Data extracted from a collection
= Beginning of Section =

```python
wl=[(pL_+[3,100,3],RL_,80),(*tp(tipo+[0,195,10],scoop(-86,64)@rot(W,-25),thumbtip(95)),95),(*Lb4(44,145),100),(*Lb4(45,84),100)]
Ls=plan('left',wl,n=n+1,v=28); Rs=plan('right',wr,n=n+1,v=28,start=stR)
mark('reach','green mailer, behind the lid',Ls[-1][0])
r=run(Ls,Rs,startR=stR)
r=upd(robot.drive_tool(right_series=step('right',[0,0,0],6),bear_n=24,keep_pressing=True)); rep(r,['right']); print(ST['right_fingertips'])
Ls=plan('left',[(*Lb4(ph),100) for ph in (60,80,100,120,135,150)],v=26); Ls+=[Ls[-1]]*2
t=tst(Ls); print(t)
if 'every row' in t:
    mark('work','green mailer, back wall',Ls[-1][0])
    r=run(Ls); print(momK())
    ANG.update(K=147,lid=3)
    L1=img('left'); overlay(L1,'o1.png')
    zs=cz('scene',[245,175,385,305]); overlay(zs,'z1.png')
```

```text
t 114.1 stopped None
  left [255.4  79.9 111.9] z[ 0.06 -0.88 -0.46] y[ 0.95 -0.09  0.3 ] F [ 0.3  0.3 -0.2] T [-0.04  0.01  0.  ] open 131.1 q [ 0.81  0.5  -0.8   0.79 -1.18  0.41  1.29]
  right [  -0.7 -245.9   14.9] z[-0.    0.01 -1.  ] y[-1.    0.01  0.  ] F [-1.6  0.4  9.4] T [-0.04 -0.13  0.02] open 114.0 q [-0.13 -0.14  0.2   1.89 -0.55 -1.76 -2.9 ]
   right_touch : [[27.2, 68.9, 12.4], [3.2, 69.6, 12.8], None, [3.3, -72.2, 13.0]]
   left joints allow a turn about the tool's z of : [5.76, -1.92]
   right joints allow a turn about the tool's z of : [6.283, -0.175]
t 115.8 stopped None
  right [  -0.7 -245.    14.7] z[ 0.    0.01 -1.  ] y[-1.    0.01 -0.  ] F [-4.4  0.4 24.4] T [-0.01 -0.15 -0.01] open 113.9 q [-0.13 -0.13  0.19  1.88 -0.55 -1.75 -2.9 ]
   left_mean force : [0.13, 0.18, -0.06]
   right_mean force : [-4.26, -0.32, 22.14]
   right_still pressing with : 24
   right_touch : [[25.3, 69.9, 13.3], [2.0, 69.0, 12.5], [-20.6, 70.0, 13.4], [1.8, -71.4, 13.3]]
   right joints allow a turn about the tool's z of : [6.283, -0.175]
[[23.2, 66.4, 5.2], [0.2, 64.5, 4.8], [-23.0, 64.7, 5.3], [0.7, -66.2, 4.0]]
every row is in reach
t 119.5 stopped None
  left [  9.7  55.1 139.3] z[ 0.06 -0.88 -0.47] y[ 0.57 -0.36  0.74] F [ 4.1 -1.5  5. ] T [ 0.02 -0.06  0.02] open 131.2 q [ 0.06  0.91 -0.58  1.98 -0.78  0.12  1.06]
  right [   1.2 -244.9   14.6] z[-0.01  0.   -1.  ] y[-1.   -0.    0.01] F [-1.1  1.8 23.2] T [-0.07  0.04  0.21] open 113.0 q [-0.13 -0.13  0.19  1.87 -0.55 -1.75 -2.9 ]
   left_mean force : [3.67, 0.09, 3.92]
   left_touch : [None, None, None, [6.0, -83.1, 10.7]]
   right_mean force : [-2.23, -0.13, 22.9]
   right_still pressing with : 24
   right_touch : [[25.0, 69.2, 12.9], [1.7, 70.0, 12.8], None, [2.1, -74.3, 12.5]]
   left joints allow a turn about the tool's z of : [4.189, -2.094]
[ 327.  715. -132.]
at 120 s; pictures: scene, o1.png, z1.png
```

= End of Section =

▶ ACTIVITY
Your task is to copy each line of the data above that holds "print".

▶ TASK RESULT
r=upd(robot.drive_tool(right_series=step('right',[0,0,0],6),bear_n=24,keep_pressing=True)); rep(r,['right']); print(ST['right_fingertips'])
t=tst(Ls); print(t)
    r=run(Ls); print(momK())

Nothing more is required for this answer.